Fanton Michael, Harari Yaar, Giffhorn Matthew, Lynott Allie, Alshan Eli, Mendley Jonathan, Czerwiec Madeline, Macaluso Rebecca, Ideses Ianir, Oks Eduard, Jayaraman Arun
Max Nader Lab for Rehabilitation Technologies and Outcomes Research, Shirley Ryan AbilityLab, Chicago, IL, USA.
Department of Physical Medicine and Rehabilitation, Northwestern University, Evanston, IL, USA.
NPJ Digit Med. 2022 Sep 6;5(1):134. doi: 10.1038/s41746-022-00684-9.

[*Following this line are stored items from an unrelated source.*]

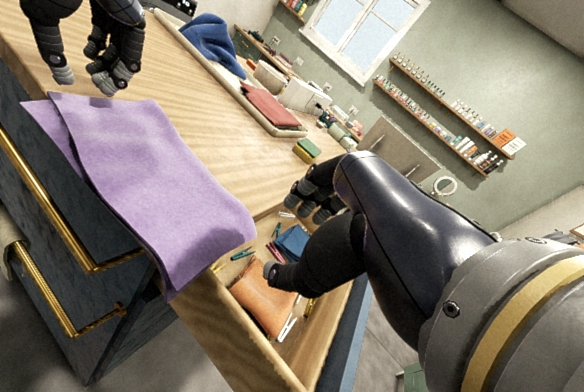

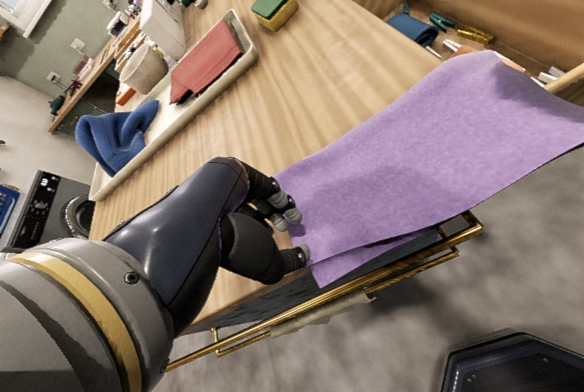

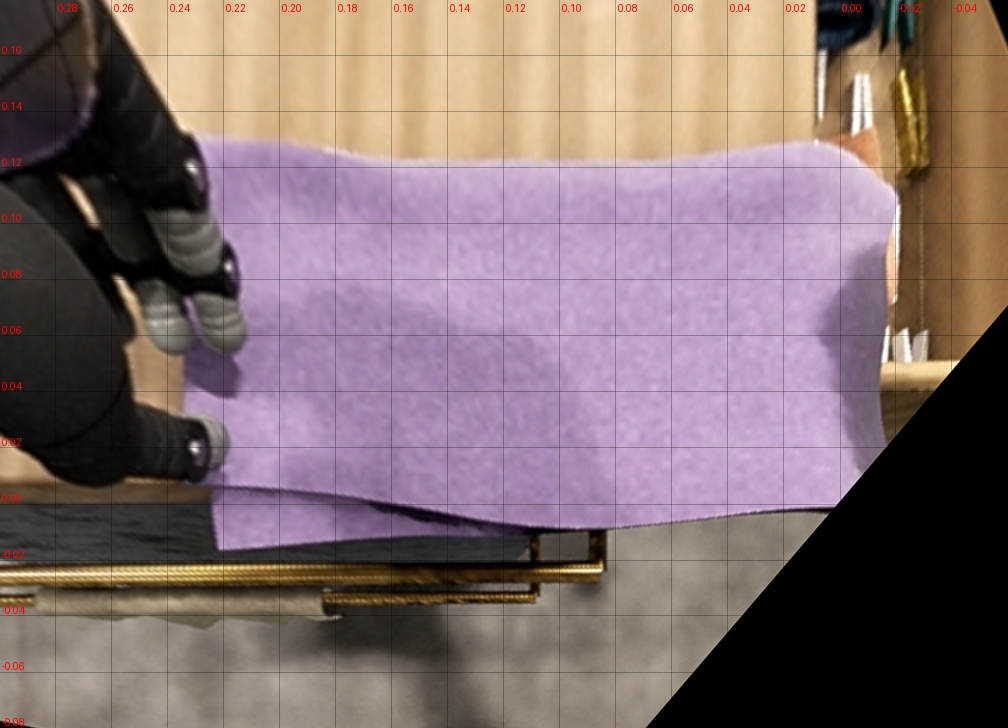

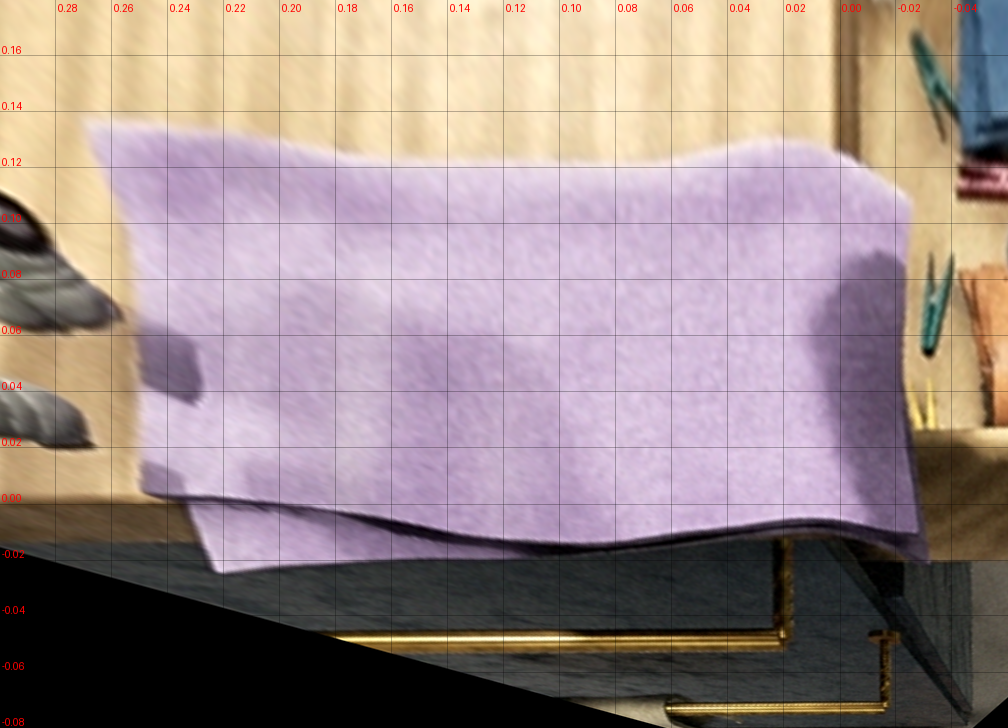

Movement health is understanding our body's ability to perform movements during activities of daily living such as lifting, reaching, and bending. The benefits of improved movement health have long been recognized and are wide-ranging from improving athletic performance to helping ease of performing simple tasks, but only recently has this concept been put into practice by clinicians and quantitatively studied by researchers. With digital health and movement monitoring becoming more ubiquitous in society, smartphone applications represent a promising avenue for quantifying, monitoring, and improving the movement health of an individual. In this paper, we validate Halo Movement, a movement health assessment which utilizes the front-facing camera of a smartphone and applies computer vision and machine learning algorithms to quantify movement health and its sub-criteria of mobility, stability, and posture through a sequence of five exercises/activities. On a diverse cohort of 150 participants of various ages, body types, and ability levels, we find moderate to strong statistically significant correlations between the Halo Movement assessment overall score, metrics from sensor-based 3D motion capture, and scores from a sequence of 13 standardized functional movement tests. Further, the smartphone assessment is able to differentiate regular healthy individuals from professional movement athletes (e.g., dancers, cheerleaders) and from movement impaired participants, with higher resolution than that of existing functional movement screening tools and thus may be more appropriate than the existing tests for quantifying functional movement in able-bodied individuals. These results support using Halo Movement's overall score as a valid assessment of movement health.
运动健康是指了解我们身体在日常生活活动(如举重、伸手和弯腰)中执行动作的能力。改善运动健康的益处早已得到认可,范围广泛,从提高运动表现到帮助轻松完成简单任务,但直到最近,这一概念才被临床医生付诸实践,并由研究人员进行定量研究。随着数字健康和运动监测在社会中变得越来越普遍,智能手机应用程序成为量化、监测和改善个人运动健康的一个有前途的途径。在本文中,我们验证了光环运动(Halo Movement),这是一种运动健康评估方法,它利用智能手机的前置摄像头,并应用计算机视觉和机器学习算法,通过一系列五个练习/活动来量化运动健康及其移动性、稳定性和姿势等子标准。在150名年龄、体型和能力水平各异的参与者组成的多样化队列中,我们发现光环运动评估总分、基于传感器的3D运动捕捉指标以及一系列13项标准化功能运动测试的分数之间存在中度到高度的统计学显著相关性。此外,智能手机评估能够区分普通健康个体与专业运动运动员(如舞者、啦啦队员)以及运动功能受损的参与者,其分辨率高于现有的功能运动筛查工具,因此可能比现有测试更适合量化健全个体的功能运动。这些结果支持将光环运动的总分作为运动健康的有效评估。